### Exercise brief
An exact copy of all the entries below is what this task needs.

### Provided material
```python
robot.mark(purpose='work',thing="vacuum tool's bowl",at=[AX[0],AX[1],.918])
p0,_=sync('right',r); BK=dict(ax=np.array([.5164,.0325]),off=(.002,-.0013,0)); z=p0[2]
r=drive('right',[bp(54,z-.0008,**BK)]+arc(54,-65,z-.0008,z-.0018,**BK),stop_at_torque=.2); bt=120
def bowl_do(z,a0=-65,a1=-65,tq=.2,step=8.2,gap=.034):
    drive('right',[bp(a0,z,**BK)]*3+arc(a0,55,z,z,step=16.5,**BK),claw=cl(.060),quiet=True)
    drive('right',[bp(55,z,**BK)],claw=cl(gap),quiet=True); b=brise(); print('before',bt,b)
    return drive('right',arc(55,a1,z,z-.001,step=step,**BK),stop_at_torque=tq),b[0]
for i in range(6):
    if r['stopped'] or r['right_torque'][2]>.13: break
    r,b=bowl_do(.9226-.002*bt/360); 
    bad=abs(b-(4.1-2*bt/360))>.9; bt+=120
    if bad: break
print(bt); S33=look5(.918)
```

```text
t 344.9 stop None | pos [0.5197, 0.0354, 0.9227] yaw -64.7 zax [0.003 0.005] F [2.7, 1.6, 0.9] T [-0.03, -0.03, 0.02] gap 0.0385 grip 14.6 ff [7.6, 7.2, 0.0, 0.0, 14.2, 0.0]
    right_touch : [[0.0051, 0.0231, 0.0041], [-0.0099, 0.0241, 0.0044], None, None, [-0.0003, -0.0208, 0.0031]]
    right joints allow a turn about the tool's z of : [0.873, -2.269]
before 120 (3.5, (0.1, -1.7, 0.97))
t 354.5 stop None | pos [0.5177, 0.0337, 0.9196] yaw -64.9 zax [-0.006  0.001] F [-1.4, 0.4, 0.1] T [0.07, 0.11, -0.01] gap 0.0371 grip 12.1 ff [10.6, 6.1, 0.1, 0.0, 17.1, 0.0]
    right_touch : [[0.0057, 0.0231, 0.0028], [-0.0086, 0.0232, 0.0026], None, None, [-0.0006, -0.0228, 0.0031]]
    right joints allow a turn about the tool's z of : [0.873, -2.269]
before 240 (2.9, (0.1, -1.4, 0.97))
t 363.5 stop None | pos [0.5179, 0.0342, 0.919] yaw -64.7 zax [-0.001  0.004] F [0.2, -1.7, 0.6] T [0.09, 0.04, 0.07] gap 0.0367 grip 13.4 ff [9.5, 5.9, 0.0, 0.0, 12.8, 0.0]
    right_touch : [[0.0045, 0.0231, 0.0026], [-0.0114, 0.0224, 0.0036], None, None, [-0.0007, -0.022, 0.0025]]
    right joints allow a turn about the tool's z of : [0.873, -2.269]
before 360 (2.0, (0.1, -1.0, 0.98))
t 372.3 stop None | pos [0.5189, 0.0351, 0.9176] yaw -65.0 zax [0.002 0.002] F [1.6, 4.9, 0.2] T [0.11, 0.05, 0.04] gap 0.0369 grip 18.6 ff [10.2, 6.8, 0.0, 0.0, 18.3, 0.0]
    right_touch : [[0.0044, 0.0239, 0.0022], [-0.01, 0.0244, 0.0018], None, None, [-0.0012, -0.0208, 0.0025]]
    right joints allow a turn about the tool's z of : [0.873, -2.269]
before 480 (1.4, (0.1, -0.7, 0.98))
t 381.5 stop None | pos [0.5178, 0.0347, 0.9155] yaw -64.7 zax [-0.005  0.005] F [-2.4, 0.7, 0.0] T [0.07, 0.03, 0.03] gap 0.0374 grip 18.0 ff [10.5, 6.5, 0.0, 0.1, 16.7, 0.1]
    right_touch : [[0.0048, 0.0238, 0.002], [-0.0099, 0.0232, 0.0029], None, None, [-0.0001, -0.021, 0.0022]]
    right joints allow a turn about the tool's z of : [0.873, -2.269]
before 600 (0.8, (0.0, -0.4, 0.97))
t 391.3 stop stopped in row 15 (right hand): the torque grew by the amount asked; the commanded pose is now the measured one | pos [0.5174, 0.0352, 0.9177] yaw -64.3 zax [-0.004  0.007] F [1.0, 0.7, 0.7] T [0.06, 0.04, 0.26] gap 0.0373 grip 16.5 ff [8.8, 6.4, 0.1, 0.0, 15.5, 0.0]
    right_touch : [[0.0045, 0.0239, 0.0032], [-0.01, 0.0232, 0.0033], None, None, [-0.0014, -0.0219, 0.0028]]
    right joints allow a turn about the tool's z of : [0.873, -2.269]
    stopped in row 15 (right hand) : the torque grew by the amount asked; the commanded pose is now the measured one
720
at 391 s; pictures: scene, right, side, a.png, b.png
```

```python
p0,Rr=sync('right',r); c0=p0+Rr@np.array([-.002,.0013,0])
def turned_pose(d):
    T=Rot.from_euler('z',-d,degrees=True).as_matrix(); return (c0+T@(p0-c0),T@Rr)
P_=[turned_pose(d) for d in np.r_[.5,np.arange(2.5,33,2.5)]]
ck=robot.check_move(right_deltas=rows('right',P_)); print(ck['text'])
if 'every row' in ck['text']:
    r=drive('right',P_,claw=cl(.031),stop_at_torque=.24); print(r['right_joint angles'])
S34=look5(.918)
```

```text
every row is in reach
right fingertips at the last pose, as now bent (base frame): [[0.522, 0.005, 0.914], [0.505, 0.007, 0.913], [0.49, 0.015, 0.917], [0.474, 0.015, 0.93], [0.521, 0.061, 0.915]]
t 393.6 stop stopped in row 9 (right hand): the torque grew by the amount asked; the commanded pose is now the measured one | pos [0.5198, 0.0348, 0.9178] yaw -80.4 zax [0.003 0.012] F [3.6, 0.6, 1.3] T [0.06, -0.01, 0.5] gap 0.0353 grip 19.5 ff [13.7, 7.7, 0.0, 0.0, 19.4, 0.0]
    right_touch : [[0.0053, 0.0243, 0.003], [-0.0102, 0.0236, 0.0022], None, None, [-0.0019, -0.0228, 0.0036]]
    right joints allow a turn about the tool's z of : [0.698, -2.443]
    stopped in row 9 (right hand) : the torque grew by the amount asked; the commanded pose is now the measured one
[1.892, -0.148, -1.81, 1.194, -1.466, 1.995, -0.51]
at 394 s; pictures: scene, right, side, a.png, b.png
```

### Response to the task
```python
robot.mark(purpose='work',thing="vacuum tool's bowl",at=[AX[0],AX[1],.918])
p0,_=sync('right',r); BK=dict(ax=np.array([.5164,.0325]),off=(.002,-.0013,0)); z=p0[2]
r=drive('right',[bp(54,z-.0008,**BK)]+arc(54,-65,z-.0008,z-.0018,**BK),stop_at_torque=.2); bt=120
def bowl_do(z,a0=-65,a1=-65,tq=.2,step=8.2,gap=.034):
    drive('right',[bp(a0,z,**BK)]*3+arc(a0,55,z,z,step=16.5,**BK),claw=cl(.060),quiet=True)
    drive('right',[bp(55,z,**BK)],claw=cl(gap),quiet=True); b=brise(); print('before',bt,b)
    return drive('right',arc(55,a1,z,z-.001,step=step,**BK),stop_at_torque=tq),b[0]
for i in range(6):
    if r['stopped'] or r['right_torque'][2]>.13: break
    r,b=bowl_do(.9226-.002*bt/360); 
    bad=abs(b-(4.1-2*bt/360))>.9; bt+=120
    if bad: break
print(bt); S33=look5(.918)
```

```text
t 344.9 stop None | pos [0.5197, 0.0354, 0.9227] yaw -64.7 zax [0.003 0.005] F [2.7, 1.6, 0.9] T [-0.03, -0.03, 0.02] gap 0.0385 grip 14.6 ff [7.6, 7.2, 0.0, 0.0, 14.2, 0.0]
    right_touch : [[0.0051, 0.0231, 0.0041], [-0.0099, 0.0241, 0.0044], None, None, [-0.0003, -0.0208, 0.0031]]
    right joints allow a turn about the tool's z of : [0.873, -2.269]
before 120 (3.5, (0.1, -1.7, 0.97))
t 354.5 stop None | pos [0.5177, 0.0337, 0.9196] yaw -64.9 zax [-0.006  0.001] F [-1.4, 0.4, 0.1] T [0.07, 0.11, -0.01] gap 0.0371 grip 12.1 ff [10.6, 6.1, 0.1, 0.0, 17.1, 0.0]
    right_touch : [[0.0057, 0.0231, 0.0028], [-0.0086, 0.0232, 0.0026], None, None, [-0.0006, -0.0228, 0.0031]]
    right joints allow a turn about the tool's z of : [0.873, -2.269]
before 240 (2.9, (0.1, -1.4, 0.97))
t 363.5 stop None | pos [0.5179, 0.0342, 0.919] yaw -64.7 zax [-0.001  0.004] F [0.2, -1.7, 0.6] T [0.09, 0.04, 0.07] gap 0.0367 grip 13.4 ff [9.5, 5.9, 0.0, 0.0, 12.8, 0.0]
    right_touch : [[0.0045, 0.0231, 0.0026], [-0.0114, 0.0224, 0.0036], None, None, [-0.0007, -0.022, 0.0025]]
    right joints allow a turn about the tool's z of : [0.873, -2.269]
before 360 (2.0, (0.1, -1.0, 0.98))
t 372.3 stop None | pos [0.5189, 0.0351, 0.9176] yaw -65.0 zax [0.002 0.002] F [1.6, 4.9, 0.2] T [0.11, 0.05, 0.04] gap 0.0369 grip 18.6 ff [10.2, 6.8, 0.0, 0.0, 18.3, 0.0]
    right_touch : [[0.0044, 0.0239, 0.0022], [-0.01, 0.0244, 0.0018], None, None, [-0.0012, -0.0208, 0.0025]]
    right joints allow a turn about the tool's z of : [0.873, -2.269]
before 480 (1.4, (0.1, -0.7, 0.98))
t 381.5 stop None | pos [0.5178, 0.0347, 0.9155] yaw -64.7 zax [-0.005  0.005] F [-2.4, 0.7, 0.0] T [0.07, 0.03, 0.03] gap 0.0374 grip 18.0 ff [10.5, 6.5, 0.0, 0.1, 16.7, 0.1]
    right_touch : [[0.0048, 0.0238, 0.002], [-0.0099, 0.0232, 0.0029], None, None, [-0.0001, -0.021, 0.0022]]
    right joints allow a turn about the tool's z of : [0.873, -2.269]
before 600 (0.8, (0.0, -0.4, 0.97))
t 391.3 stop stopped in row 15 (right hand): the torque grew by the amount asked; the commanded pose is now the measured one | pos [0.5174, 0.0352, 0.9177] yaw -64.3 zax [-0.004  0.007] F [1.0, 0.7, 0.7] T [0.06, 0.04, 0.26] gap 0.0373 grip 16.5 ff [8.8, 6.4, 0.1, 0.0, 15.5, 0.0]
    right_touch : [[0.0045, 0.0239, 0.0032], [-0.01, 0.0232, 0.0033], None, None, [-0.0014, -0.0219, 0.0028]]
    right joints allow a turn about the tool's z of : [0.873, -2.269]
    stopped in row 15 (right hand) : the torque grew by the amount asked; the commanded pose is now the measured one
720
at 391 s; pictures: scene, right, side, a.png, b.png
```

```python
p0,Rr=sync('right',r); c0=p0+Rr@np.array([-.002,.0013,0])
def turned_pose(d):
    T=Rot.from_euler('z',-d,degrees=True).as_matrix(); return (c0+T@(p0-c0),T@Rr)
P_=[turned_pose(d) for d in np.r_[.5,np.arange(2.5,33,2.5)]]
ck=robot.check_move(right_deltas=rows('right',P_)); print(ck['text'])
if 'every row' in ck['text']:
    r=drive('right',P_,claw=cl(.031),stop_at_torque=.24); print(r['right_joint angles'])
S34=look5(.918)
```

```text
every row is in reach
right fingertips at the last pose, as now bent (base frame): [[0.522, 0.005, 0.914], [0.505, 0.007, 0.913], [0.49, 0.015, 0.917], [0.474, 0.015, 0.93], [0.521, 0.061, 0.915]]
t 393.6 stop stopped in row 9 (right hand): the torque grew by the amount asked; the commanded pose is now the measured one | pos [0.5198, 0.0348, 0.9178] yaw -80.4 zax [0.003 0.012] F [3.6, 0.6, 1.3] T [0.06, -0.01, 0.5] gap 0.0353 grip 19.5 ff [13.7, 7.7, 0.0, 0.0, 19.4, 0.0]
    right_touch : [[0.0053, 0.0243, 0.003], [-0.0102, 0.0236, 0.0022], None, None, [-0.0019, -0.0228, 0.0036]]
    right joints allow a turn about the tool's z of : [0.698, -2.443]
    stopped in row 9 (right hand) : the torque grew by the amount asked; the commanded pose is now the measured one
[1.892, -0.148, -1.81, 1.194, -1.466, 1.995, -0.51]
at 394 s; pictures: scene, right, side, a.png, b.png
```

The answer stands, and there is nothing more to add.